Estas romanzas son lo menos “clásico” y más “romántico” que escuchamos esta noche, y su efusividad sentimental nos hace pensar en el intenso amor que el autor sentía por su esposa. Fueron originariamente compuestas para oboe y piano, si bien pueden interpretarse al clarinete, al violín o a la flauta. En ellas se manifiesta la preferencia de Schumann por las piezas breves y flexibles, alejadas de las estructuras rígidas. La primera se encuentra impregnada de ese lirismo delicado y tierno que caracteriza su labor creativa. La segunda, evocadora y poética, presenta un pasaje central agitado, de una pasión encendida. La última combina melancolía y exaltación, presentando la flauta un gran vuelo poético y realizando el piano hermosos comentarios.
Desgraciadamente, la realidad se terminó imponiendo. El compositor acabaría sus días en un sanatorio mental, mientras Clara pasaba a convertirse en rendida admiradora y fiel protectora -se dice que algo más- de un jovencito rubio y pálido llamado Johannes Brahms. Schumann fallecería en 1856, con tan sólo cuarenta y seis años, víctima de una sífilis contraída en su juventud.
Los truenos de la guerra
Pahud y Kovacevich finalizan oficialmente su recital con la sonata para flauta y piano de Prokofiev, página que tienen ya muy trabajada, pues la grabaron en 1999 para un precioso disco (EMI CDC 556982 2) que incluye también obras de Debussy y Ravel. Fue escrita por el autor de Pedro y el lobo durante el verano de 1943 en los Urales, donde él y otros artistas habían sido evacuados el año anterior para mantenerse a salvo de los ataques de las tropas alemanas. El resultado fue tan formidable que ha alcanzado, junto con la de Poulenc, el mayor éxito de todas las sonatas escritas ex profeso para esta formación camerística. Incluso el genial violinista David Oistrakh le solicitó que la arreglara para su instrumento, convirtiéndose así en su sonata para violín nº 2.
Dado que se trata de la obra más larga que escuchamos hoy (veinticuatro minutos), hemos de detenernos un poco en su estructura.

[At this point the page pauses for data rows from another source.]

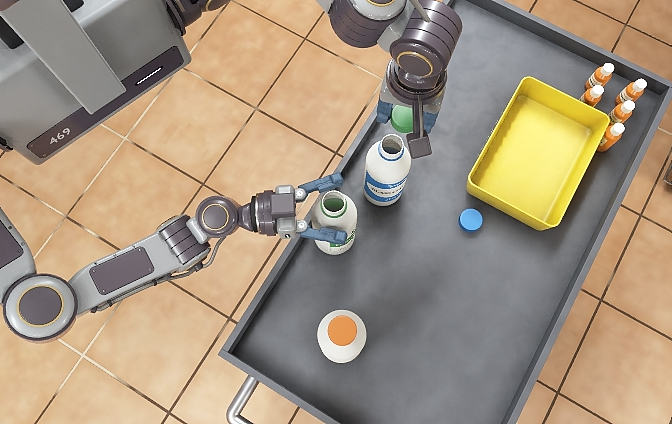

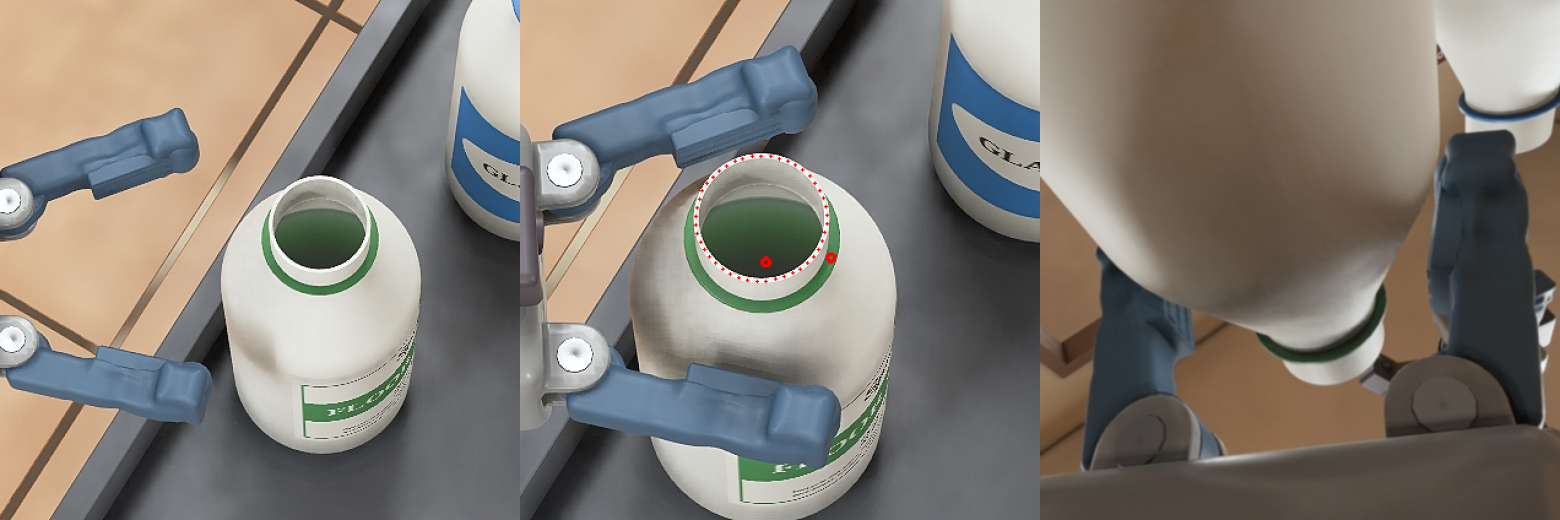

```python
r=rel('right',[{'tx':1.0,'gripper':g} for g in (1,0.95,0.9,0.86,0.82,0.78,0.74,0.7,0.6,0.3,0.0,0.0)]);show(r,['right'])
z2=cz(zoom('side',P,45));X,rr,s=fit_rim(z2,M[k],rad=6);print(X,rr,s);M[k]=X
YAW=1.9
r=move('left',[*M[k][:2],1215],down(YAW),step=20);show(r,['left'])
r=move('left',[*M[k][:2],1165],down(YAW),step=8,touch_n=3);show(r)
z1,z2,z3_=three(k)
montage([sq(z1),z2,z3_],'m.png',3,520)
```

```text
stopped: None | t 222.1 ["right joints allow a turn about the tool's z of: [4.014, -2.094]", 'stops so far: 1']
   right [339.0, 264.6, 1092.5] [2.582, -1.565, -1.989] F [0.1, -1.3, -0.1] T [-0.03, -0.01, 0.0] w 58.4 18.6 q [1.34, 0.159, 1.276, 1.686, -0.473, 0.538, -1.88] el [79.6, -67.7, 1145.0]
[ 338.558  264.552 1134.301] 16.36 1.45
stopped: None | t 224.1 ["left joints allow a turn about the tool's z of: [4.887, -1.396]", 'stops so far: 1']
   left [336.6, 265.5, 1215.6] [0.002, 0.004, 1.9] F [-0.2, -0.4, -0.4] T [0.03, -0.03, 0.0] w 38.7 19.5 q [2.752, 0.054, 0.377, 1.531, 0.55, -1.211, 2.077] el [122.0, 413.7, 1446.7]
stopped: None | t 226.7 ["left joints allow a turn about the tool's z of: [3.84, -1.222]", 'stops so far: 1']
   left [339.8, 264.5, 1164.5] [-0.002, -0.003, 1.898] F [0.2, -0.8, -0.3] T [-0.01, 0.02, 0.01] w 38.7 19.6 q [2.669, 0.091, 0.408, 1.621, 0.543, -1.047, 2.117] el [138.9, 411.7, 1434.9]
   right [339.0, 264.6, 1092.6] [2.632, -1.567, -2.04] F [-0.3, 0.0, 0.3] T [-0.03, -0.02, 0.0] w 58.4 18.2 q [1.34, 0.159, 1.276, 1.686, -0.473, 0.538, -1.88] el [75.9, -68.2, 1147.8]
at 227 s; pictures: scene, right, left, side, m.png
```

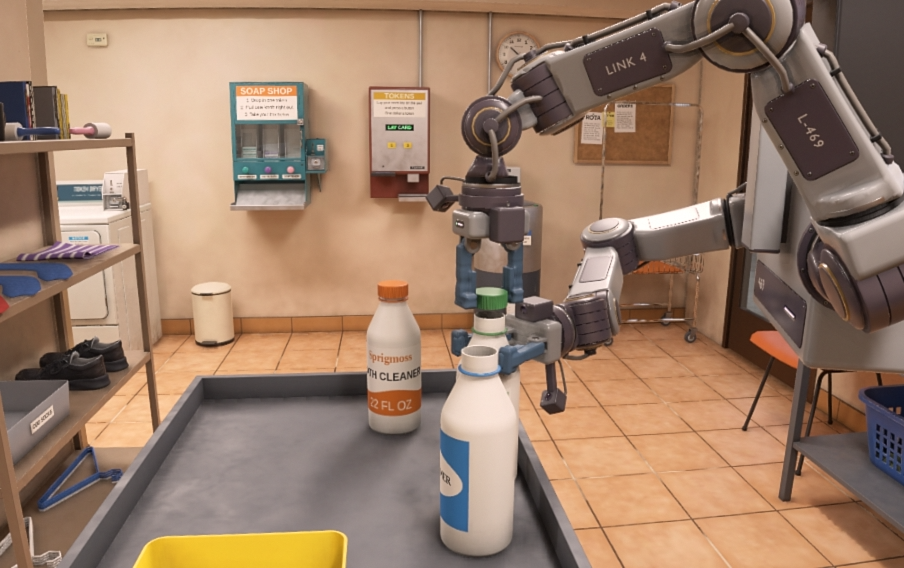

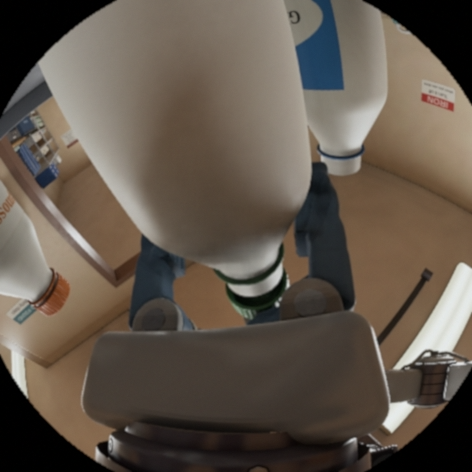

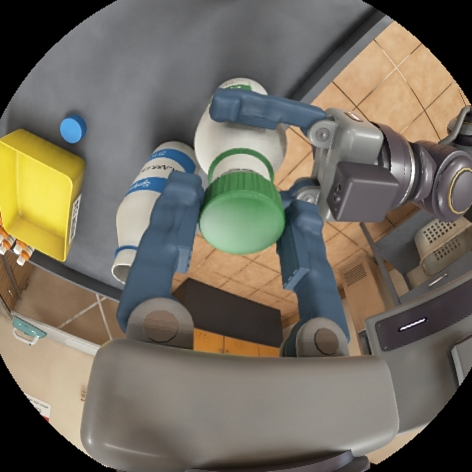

El primer movimiento, moderato, nos presenta un cielo azul y luminoso que se va poblando de negros y amenazadores nubarrones; en él pueden rastrearse ciertas huellas jazzísticas delatoras de la estancia de Prokofiev en París. El virtuosístico scherzo presenta la habitual forma ternaria, resultando juguetón al tiempo que un tanto sarcástico e inquietante, a veces frenético. Un breve andante permite la confidencia íntima y da pie a evocaciones “románticas” que sacan partido del registro grave de la flauta. El final, allegro con brio, es el más complejo y dramático, con pasajes verdaderamente amenazadores (¿ecos del fragor de la guerra?), si bien presenta una sección intermedia con esa nostalgia tan típica del autor.
Mucho se ha escrito sobre la evolución de Prokofiev desde actitudes rompedoras hasta posiciones clasicistas e incluso académicas. No podemos negar que en ello tuvo que ver la persecución a los artistas formalmente innovadores por parte de las autoridades soviéticas -en actitud paradójicamente similar a la de sus enemigos del Tercer Reich-. Sin embargo, opinamos que su avance hacia la melodía fue en gran medida instintivo, ya que sólo a través de ella podía expresar su a veces muy escondida personalidad verdadera, llena de ternura y melancolía. Así, no hay que entender esta sonata como un mero ejercicio conformista o académico, sino como la sincera expresión de un músico que en tiempos de guerra manifiesta con ironía y cierto escepticismo su anhelo de que la razón vuelva a triunfar algún día.